Note: You can get misleading output if you don't clear your buffers. Old data from earlier computations will remain in the memory.

Also note that timings can be made with or without data transfers. In a serious computations, the data transfers certainly are important, but for our small examples, it is more relevant to take the time without data transfers, or both with and without.

Note: When you increase the data size, there are (at least) two problems that you will run into:

QUESTION: At what data size is the GPU faster than the CPU?

QUESTION: What block size seems like a good choice? Compared to what?

QUESTION: Write down your data size, block size and timing data for the best GPU performance you can get.

c) Coalescing

In this part, we will make a simple experiment to inspect the impact of memory coalescing, or the lack of it.

In part 2, you calculated a formula for accessing the array items based on thread and block indices. Probably, a change in X resulted in one step in the array. That will make data aligned and you get good coalescing. Swap the X and Y calculations so a change in Y results in one step in the array. Measure the computation time.

Note: The results have varied a lot in this exercise. On my 9400, I got a very significant difference, while this difference is not quite as big in the lab. This is expected since the lab GPUs are newer. However, lack of difference can be caused by erroneous computation, so make sure that the output is correct.

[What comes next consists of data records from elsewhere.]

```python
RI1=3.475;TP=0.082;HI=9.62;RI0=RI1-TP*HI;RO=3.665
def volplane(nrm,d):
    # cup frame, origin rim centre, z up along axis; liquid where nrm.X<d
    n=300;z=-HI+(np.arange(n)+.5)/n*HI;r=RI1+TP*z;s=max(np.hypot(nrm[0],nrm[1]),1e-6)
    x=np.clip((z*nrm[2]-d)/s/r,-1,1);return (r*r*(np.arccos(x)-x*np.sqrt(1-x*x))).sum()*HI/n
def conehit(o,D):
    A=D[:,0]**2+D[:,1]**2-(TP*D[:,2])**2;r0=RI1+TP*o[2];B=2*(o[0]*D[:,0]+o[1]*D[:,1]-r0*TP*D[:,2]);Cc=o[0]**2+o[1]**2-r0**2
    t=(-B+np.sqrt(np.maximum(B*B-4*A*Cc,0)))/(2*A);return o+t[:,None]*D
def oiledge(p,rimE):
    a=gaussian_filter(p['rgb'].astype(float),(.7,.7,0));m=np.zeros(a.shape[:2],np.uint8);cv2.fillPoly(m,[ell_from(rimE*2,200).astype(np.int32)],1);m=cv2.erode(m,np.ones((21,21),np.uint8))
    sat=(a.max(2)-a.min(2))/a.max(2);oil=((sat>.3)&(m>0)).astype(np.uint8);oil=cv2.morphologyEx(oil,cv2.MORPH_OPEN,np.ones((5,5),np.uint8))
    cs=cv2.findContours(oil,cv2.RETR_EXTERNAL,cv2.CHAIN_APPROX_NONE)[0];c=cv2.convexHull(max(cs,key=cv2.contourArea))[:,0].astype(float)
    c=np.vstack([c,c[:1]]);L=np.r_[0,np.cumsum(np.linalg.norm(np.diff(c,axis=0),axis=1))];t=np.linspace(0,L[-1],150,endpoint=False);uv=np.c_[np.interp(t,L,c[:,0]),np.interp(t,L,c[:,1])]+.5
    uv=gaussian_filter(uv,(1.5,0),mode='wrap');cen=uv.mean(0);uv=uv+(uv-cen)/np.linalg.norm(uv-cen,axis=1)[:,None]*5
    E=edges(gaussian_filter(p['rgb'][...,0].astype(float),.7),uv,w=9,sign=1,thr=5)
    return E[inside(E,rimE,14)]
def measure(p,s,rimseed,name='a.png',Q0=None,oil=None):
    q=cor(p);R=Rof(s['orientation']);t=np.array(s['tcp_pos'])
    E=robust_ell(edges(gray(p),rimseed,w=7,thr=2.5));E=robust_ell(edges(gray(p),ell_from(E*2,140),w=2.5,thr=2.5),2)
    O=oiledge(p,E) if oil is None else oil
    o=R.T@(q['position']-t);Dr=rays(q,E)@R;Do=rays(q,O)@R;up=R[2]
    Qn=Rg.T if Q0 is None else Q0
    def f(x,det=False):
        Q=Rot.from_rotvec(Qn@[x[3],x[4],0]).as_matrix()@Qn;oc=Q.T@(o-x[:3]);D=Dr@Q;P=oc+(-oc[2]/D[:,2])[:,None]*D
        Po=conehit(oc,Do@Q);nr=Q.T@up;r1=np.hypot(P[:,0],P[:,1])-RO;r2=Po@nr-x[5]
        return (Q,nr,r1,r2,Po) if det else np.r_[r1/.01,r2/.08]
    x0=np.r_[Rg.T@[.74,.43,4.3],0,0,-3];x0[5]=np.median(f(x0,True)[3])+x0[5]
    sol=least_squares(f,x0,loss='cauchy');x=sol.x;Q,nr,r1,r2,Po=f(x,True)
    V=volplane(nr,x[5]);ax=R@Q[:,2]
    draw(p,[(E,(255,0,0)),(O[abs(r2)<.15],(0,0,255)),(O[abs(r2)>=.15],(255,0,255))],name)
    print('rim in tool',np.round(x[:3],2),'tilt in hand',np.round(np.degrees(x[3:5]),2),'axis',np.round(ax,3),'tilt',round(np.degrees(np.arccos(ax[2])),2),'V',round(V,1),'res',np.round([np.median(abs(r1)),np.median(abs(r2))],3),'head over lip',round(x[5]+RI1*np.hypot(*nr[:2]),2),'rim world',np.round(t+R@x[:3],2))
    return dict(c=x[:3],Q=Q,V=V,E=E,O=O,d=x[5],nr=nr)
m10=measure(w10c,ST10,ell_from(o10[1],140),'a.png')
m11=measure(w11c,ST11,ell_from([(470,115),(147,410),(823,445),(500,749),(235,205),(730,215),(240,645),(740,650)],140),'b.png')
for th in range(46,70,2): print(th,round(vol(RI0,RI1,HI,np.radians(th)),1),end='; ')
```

QUESTION: How much performance did you lose by making data accesses non-coalesced?

3. Mandelbrot revisited

In Lab 1, you worked with fractals, the Mandelbrot fractal to be precise. Here we will work with that again, although not focused on load balancing but the task of adapting the algorithm for CUDA (just like we did for the previous exercise).



Again you start with a CPU implementation. It is somewhat similar to the one from Lab 1, similar controls and all, but a bit simplified. It also uses a complex number class in order to get some operator overloading. Remember, CUDA is really based on C++, and classes are legal even in the kernel code!

Apply what you learned earlier to parallelize the Mandelbrot, turn for-loops to parallelism!

interactiveMandelbrot.cpp

The following compilation line works on most Unix-based computers:

g++ interactiveMandelbrot.cpp -o interactiveMandelbrot -lglut -lGL

Put in a timer in the code. Experiment with the iteration depth. Also try with double precision. For doing that, you need to specify -arch=sm_30 on the command-line.

Here you may need one more CUDA event call: cudaEventDestroy(), to clean up after a CUDA event and avoid memory leaks.

QUESTION: What were the main changes in order to make the Mandelbrot run in CUDA?

QUESTION
: How many blocks and threads did you use?

QUESTION: When you use the Complex class, what modifier did you have to use on the methods?

QUESTION: What performance did you get? How does that compare to the CPU solution?

QUESTION: What performance did you get with float vs double precision?

QUESTION: In Lab 1, load balancing was an important issue. Is that an issue here? Why/why not?


That is all for lab 4. Write down answers to all questions and then show your results to us.